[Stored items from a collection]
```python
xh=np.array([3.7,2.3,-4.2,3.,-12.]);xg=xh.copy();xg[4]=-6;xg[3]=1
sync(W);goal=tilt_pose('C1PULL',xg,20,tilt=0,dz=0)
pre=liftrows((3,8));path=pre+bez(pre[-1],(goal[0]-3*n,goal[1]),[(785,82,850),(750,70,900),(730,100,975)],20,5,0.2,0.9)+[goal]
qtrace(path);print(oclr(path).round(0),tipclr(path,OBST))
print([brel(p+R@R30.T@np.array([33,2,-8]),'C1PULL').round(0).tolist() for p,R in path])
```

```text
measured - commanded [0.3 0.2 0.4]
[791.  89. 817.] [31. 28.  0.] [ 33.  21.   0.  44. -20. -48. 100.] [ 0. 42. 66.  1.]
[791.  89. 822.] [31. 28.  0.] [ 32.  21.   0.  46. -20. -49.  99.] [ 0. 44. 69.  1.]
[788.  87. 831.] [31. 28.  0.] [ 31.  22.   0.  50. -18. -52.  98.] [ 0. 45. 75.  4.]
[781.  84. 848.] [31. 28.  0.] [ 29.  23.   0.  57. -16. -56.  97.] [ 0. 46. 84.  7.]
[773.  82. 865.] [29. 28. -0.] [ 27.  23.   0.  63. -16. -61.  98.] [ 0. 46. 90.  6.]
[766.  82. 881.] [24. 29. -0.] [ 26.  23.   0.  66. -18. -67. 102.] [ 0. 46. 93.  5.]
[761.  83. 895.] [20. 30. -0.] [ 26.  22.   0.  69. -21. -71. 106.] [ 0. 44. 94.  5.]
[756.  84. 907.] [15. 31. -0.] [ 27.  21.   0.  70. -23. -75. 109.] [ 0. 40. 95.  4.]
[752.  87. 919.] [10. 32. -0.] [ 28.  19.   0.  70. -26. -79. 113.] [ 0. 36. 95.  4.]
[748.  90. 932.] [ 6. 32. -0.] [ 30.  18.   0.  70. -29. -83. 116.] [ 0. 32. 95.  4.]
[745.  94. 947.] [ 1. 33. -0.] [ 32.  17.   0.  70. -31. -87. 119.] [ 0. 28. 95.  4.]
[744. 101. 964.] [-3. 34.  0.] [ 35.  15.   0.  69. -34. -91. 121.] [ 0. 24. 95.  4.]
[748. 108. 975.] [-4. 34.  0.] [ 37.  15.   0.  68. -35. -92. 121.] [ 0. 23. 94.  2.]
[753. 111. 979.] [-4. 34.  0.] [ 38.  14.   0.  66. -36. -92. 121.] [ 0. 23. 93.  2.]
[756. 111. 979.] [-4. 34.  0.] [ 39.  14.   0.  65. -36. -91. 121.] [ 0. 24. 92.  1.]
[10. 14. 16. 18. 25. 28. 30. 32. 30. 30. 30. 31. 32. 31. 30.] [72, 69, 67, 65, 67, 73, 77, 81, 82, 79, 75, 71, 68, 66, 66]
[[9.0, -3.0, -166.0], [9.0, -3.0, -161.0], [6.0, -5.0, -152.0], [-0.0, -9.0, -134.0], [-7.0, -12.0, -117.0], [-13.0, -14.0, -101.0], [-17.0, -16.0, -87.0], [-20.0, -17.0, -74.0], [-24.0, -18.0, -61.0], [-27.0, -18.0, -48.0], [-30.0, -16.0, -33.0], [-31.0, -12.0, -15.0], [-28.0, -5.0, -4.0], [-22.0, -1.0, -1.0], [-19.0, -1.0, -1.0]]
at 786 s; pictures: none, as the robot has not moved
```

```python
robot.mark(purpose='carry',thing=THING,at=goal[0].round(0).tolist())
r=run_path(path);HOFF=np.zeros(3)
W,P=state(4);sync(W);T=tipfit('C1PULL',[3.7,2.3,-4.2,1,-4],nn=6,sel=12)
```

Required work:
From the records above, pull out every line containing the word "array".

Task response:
xh=np.array([3.7,2.3,-4.2,3.,-12.]);xg=xh.copy();xg[4]=-6;xg[3]=1
print([brel(p+R@R30.T@np.array([33,2,-8]),'C1PULL').round(0).tolist() for p,R in path])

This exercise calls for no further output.